7 . Keadilan prosedural sering kali dirasa mengabaikan kepentingan korban karena hanya
menghukum si pelaku. Namun demi kepentingan korban maka mengemuka keadilan
restoratif, untuk itu jelaskan pendapat Anda dikaitkan perubahan paradigma keadilan tadi
bagi kepentingan korban melalui keadilan restoratif!;
Menurut pendapat saya berdasarkan apa yang saya pahami terkait Keadilan restoratif adalah
membangun partisipasi bersama antara pelaku, korban, dan kelompok masyarakat
menyelesaikan suatu peristiwa atau tindak pidana. Menempatkan pelaku, korban, dan
masyarakat sebagai stakeholders yang bekerja bersama dan langsung berusaha menemukan
penyelesaian yang dipandang adil bagi semua pihak. paradigma keadilan tadi bagi
kepentingan korban melalui keadilan restoratif pergeseran itu sangat jelas terasa. Anak yang
melakukan tindak pidana, tidak mutatis mutandis di bawa dalam peradilan pidana tetapi
dimungkinkan untuk diselesaikan diluar sidang pengadilan, model ini disebut sebagai diversi.
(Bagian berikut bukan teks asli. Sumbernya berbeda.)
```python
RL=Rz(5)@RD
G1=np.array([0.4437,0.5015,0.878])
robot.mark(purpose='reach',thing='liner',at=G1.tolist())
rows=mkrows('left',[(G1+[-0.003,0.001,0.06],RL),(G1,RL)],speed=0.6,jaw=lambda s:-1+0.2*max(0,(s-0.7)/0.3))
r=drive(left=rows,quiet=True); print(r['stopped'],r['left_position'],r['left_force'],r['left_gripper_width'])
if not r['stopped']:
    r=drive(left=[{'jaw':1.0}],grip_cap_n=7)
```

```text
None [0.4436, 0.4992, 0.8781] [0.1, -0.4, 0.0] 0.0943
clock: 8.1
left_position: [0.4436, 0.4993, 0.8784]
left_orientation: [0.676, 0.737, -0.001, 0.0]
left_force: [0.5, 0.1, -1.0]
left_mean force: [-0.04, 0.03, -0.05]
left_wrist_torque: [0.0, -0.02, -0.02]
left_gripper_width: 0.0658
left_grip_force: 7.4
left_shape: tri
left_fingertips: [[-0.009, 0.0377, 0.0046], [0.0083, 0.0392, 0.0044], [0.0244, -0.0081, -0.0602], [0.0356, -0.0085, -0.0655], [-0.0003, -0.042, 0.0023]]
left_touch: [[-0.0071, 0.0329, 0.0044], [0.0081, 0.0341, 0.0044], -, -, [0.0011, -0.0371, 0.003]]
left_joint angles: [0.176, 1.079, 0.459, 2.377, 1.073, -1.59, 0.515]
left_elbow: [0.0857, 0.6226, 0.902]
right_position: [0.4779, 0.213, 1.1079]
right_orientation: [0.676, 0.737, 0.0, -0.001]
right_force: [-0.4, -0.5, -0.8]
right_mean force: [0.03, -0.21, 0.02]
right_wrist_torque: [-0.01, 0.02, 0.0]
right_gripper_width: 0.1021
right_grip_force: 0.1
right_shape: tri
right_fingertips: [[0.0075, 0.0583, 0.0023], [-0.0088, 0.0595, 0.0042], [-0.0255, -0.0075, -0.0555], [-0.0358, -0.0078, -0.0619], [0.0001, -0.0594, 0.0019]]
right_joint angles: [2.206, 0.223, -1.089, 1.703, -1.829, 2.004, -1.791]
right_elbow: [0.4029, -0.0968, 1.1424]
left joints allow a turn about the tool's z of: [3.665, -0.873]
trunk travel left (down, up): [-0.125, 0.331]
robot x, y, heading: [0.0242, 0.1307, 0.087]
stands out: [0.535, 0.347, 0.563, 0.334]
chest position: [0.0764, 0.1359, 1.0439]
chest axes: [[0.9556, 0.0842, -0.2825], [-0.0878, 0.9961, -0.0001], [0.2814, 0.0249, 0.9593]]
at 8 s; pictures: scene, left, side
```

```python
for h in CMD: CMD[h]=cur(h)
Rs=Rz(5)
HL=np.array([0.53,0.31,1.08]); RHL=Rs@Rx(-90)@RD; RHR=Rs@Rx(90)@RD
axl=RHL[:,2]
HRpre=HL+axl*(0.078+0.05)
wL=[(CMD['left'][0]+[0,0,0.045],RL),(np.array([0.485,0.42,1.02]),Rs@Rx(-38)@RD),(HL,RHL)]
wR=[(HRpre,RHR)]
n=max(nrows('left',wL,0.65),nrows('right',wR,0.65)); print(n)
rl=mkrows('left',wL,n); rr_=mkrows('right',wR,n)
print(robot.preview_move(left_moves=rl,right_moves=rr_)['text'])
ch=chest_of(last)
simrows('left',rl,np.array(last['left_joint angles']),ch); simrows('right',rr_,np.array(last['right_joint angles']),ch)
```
Pendeknya paradigma peradilan pidana, khusus dalam peradilan anak telah bergeser ke arah
restoratif. Ketiga, dalam penyelesaian perkara anak diupayakan agar pelaku dan keluarganya
serta korban dan keluarganya dapat duduk bersama untuk membicarakan penyelesaian
maslalah termasuk pemulihan kepada korban.